The general perception of those that emigrate is that they said goodbye to their country of birth by shedding a tear or two while maintaining a positive outlook based on the promise their destination presents.

However, there appears to be a different, more psychological effect on those “survivors” that stay behind, which is associated with repeated intentional organizational restructuring (laying off lots of employees), called The Survivor Syndrome:

The fundamental problem with corporate restructuring as it is practised today – as an ongoing strategy even in profitable times, rather than as an emergency move – is that it is based on a flawed vision of what makes people and organizations work well. Excessive downsizing experiences create a new psycho-social problem: the “survivor syndrome”

The mentally affected “survivors” are those that are left behind (captured). Those that are left behind have to decide to either identify with the new company, or to lower their participation (withdraw).

In summary: those that say goodbye are better off than those that will be forced to “re-identify” with the transformed organization.

People that followed the spectacular decline of the South African Government Power Utility (Eskom) will recall that thousands of white employees were laid off to make space for black employees.
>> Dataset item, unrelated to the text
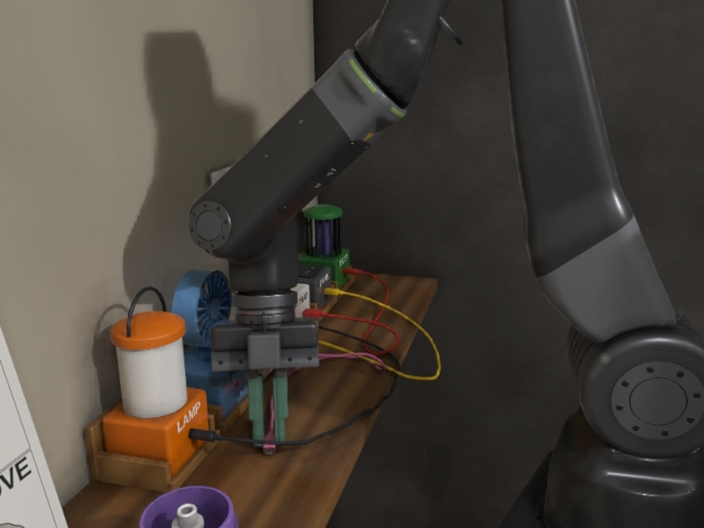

Those that left were almost thankful, while those that stayed behind had to endure the subsequent decline. That this is really tearful was demonstrated by the newly appointed white Afrikaner engineer tasked to fix it:

He becomes almost emotional.

“My father, a former Eskom employee, taught me there’s something you never get back if you throw it away: your word. Your integrity.

“People think we accept things like these, that we just take it easy peasy. But you won’t believe the emotional impact it has on our leadership corps when we are unable to carry out our mandate.

“I saw tears in peoples’ eyes when we said: Stage 6 loadshedding. I promise you, tears. I’m getting emotional just talking about it.

Eskom is captured. That’s all. It’s hard to find the right words. Since returning, I’ve realised that greed is an untreatable disease. I’m now working with the Special Investigative Unit. The capture runs right through the entire organisation, not just the leadership. It also doesn’t help when you work with unethical contractors and suppliers. It’s a cancer, and you have to cut it out.”

It is obvious that this engineer has not “identified” with the new “captured” and cancerous organization. His pride (on the other hand) will not make him leave or emigrate so he is literally faced with the impossible task of cutting out metastasized cancer. The only thing left to keep his integrity is to cry, literally.

Another example of this psycho-social state emerging over the last twenty-five years is the death of Afrikaner culture.  After the appointment of Nelson Mandela as President, hundreds of thousands Afrikaners emigrated to other Western oriented countries. During this process the most popular Afrikaner (protestant) Church almost went bankrupt. This caused them (first of all) to “identify” with the new government (and secondly) to embark on transforming itself to suit the new Master.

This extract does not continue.